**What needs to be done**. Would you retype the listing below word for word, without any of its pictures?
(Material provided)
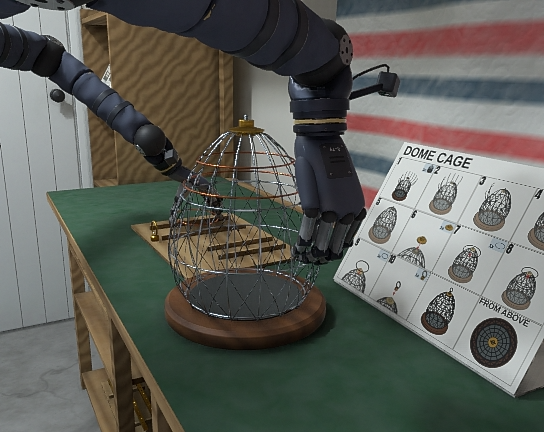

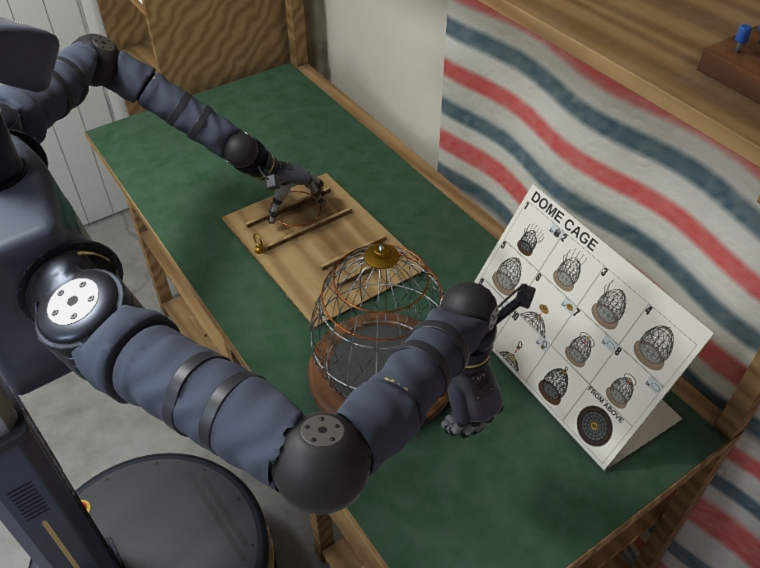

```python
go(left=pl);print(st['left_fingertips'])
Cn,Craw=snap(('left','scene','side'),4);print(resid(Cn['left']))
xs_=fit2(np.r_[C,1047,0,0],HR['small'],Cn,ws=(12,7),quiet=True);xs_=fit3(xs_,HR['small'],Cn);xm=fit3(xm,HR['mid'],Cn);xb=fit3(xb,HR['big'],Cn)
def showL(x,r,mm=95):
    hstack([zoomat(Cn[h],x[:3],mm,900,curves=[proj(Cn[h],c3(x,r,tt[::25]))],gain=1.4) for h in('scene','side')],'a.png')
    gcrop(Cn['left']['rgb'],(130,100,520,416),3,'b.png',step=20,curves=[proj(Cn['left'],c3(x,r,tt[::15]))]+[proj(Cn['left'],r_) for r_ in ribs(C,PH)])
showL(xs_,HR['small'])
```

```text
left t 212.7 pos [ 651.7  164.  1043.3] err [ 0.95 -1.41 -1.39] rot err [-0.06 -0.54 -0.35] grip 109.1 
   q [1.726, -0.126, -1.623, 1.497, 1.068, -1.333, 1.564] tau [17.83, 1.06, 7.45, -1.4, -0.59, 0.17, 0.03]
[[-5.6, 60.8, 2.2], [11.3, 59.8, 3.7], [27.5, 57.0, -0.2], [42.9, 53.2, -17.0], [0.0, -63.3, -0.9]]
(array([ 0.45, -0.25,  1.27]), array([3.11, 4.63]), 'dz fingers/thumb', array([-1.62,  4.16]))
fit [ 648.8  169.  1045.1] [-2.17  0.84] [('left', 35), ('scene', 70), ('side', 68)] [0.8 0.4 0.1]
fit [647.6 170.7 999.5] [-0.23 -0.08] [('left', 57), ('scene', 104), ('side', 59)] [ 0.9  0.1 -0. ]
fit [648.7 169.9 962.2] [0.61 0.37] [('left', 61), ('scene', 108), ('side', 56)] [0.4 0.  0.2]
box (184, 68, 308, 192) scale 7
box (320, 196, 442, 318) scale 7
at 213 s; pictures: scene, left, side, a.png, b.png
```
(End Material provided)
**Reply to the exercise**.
```python
go(left=pl);print(st['left_fingertips'])
Cn,Craw=snap(('left','scene','side'),4);print(resid(Cn['left']))
xs_=fit2(np.r_[C,1047,0,0],HR['small'],Cn,ws=(12,7),quiet=True);xs_=fit3(xs_,HR['small'],Cn);xm=fit3(xm,HR['mid'],Cn);xb=fit3(xb,HR['big'],Cn)
def showL(x,r,mm=95):
    hstack([zoomat(Cn[h],x[:3],mm,900,curves=[proj(Cn[h],c3(x,r,tt[::25]))],gain=1.4) for h in('scene','side')],'a.png')
    gcrop(Cn['left']['rgb'],(130,100,520,416),3,'b.png',step=20,curves=[proj(Cn['left'],c3(x,r,tt[::15]))]+[proj(Cn['left'],r_) for r_ in ribs(C,PH)])
showL(xs_,HR['small'])
```

```text
left t 212.7 pos [ 651.7  164.  1043.3] err [ 0.95 -1.41 -1.39] rot err [-0.06 -0.54 -0.35] grip 109.1 
   q [1.726, -0.126, -1.623, 1.497, 1.068, -1.333, 1.564] tau [17.83, 1.06, 7.45, -1.4, -0.59, 0.17, 0.03]
[[-5.6, 60.8, 2.2], [11.3, 59.8, 3.7], [27.5, 57.0, -0.2], [42.9, 53.2, -17.0], [0.0, -63.3, -0.9]]
(array([ 0.45, -0.25,  1.27]), array([3.11, 4.63]), 'dz fingers/thumb', array([-1.62,  4.16]))
fit [ 648.8  169.  1045.1] [-2.17  0.84] [('left', 35), ('scene', 70), ('side', 68)] [0.8 0.4 0.1]
fit [647.6 170.7 999.5] [-0.23 -0.08] [('left', 57), ('scene', 104), ('side', 59)] [ 0.9  0.1 -0. ]
fit [648.7 169.9 962.2] [0.61 0.37] [('left', 61), ('scene', 108), ('side', 56)] [0.4 0.  0.2]
box (184, 68, 308, 192) scale 7
box (320, 196, 442, 318) scale 7
at 213 s; pictures: scene, left, side, a.png, b.png
```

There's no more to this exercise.